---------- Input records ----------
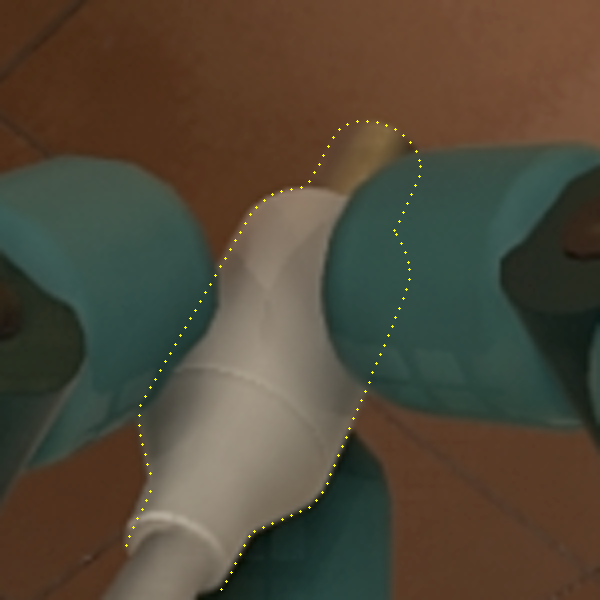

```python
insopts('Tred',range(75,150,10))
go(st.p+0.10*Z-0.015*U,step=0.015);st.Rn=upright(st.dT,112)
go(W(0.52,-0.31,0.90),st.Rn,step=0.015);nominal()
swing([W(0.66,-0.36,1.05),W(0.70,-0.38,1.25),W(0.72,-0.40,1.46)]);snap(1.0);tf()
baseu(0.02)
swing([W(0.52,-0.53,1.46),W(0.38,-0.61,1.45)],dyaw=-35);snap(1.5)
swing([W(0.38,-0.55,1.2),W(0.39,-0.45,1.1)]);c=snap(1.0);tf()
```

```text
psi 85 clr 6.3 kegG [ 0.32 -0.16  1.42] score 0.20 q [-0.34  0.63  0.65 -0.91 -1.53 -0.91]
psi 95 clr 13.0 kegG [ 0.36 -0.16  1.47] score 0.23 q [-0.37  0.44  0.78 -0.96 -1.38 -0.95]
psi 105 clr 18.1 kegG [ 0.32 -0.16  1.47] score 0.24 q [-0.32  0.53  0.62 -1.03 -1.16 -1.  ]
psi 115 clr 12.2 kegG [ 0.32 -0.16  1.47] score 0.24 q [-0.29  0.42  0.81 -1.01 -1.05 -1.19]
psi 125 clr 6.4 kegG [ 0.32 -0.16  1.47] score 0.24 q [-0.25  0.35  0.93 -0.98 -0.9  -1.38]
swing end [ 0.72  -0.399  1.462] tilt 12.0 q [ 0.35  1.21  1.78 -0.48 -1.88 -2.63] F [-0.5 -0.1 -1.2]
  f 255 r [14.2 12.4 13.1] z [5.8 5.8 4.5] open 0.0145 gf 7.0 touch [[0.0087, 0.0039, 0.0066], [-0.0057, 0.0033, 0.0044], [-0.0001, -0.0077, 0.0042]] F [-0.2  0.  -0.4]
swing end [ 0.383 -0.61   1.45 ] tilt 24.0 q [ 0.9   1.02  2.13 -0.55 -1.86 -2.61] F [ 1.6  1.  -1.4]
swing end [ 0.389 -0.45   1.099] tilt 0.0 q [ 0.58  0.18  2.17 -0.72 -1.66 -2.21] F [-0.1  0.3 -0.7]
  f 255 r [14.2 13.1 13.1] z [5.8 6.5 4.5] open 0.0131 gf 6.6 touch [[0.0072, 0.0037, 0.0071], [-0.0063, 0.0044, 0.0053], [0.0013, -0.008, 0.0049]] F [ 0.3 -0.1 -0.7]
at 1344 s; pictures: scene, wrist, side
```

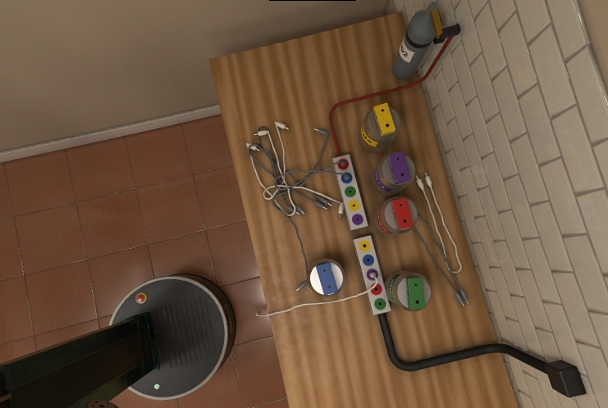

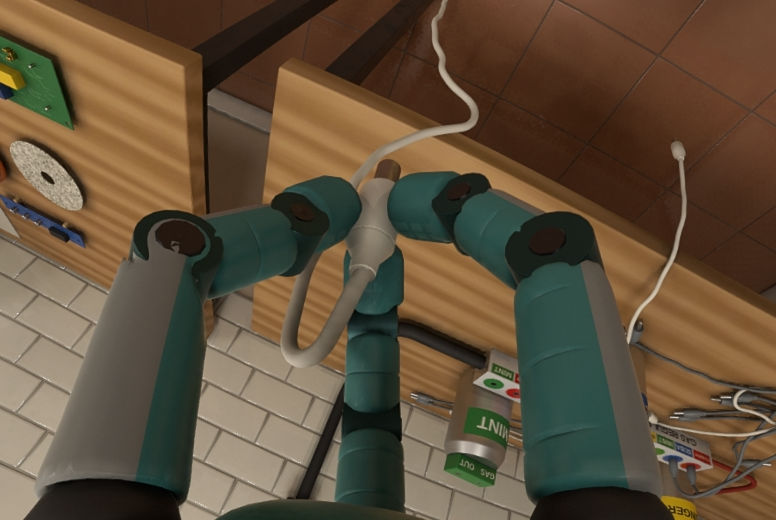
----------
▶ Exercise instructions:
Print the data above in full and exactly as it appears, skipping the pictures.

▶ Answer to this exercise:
```python
insopts('Tred',range(75,150,10))
go(st.p+0.10*Z-0.015*U,step=0.015);st.Rn=upright(st.dT,112)
go(W(0.52,-0.31,0.90),st.Rn,step=0.015);nominal()
swing([W(0.66,-0.36,1.05),W(0.70,-0.38,1.25),W(0.72,-0.40,1.46)]);snap(1.0);tf()
baseu(0.02)
swing([W(0.52,-0.53,1.46),W(0.38,-0.61,1.45)],dyaw=-35);snap(1.5)
swing([W(0.38,-0.55,1.2),W(0.39,-0.45,1.1)]);c=snap(1.0);tf()
```

```text
psi 85 clr 6.3 kegG [ 0.32 -0.16  1.42] score 0.20 q [-0.34  0.63  0.65 -0.91 -1.53 -0.91]
psi 95 clr 13.0 kegG [ 0.36 -0.16  1.47] score 0.23 q [-0.37  0.44  0.78 -0.96 -1.38 -0.95]
psi 105 clr 18.1 kegG [ 0.32 -0.16  1.47] score 0.24 q [-0.32  0.53  0.62 -1.03 -1.16 -1.  ]
psi 115 clr 12.2 kegG [ 0.32 -0.16  1.47] score 0.24 q [-0.29  0.42  0.81 -1.01 -1.05 -1.19]
psi 125 clr 6.4 kegG [ 0.32 -0.16  1.47] score 0.24 q [-0.25  0.35  0.93 -0.98 -0.9  -1.38]
swing end [ 0.72  -0.399  1.462] tilt 12.0 q [ 0.35  1.21  1.78 -0.48 -1.88 -2.63] F [-0.5 -0.1 -1.2]
  f 255 r [14.2 12.4 13.1] z [5.8 5.8 4.5] open 0.0145 gf 7.0 touch [[0.0087, 0.0039, 0.0066], [-0.0057, 0.0033, 0.0044], [-0.0001, -0.0077, 0.0042]] F [-0.2  0.  -0.4]
swing end [ 0.383 -0.61   1.45 ] tilt 24.0 q [ 0.9   1.02  2.13 -0.55 -1.86 -2.61] F [ 1.6  1.  -1.4]
swing end [ 0.389 -0.45   1.099] tilt 0.0 q [ 0.58  0.18  2.17 -0.72 -1.66 -2.21] F [-0.1  0.3 -0.7]
  f 255 r [14.2 13.1 13.1] z [5.8 6.5 4.5] open 0.0131 gf 6.6 touch [[0.0072, 0.0037, 0.0071], [-0.0063, 0.0044, 0.0053], [0.0013, -0.008, 0.0049]] F [ 0.3 -0.1 -0.7]
at 1344 s; pictures: scene, wrist, side
```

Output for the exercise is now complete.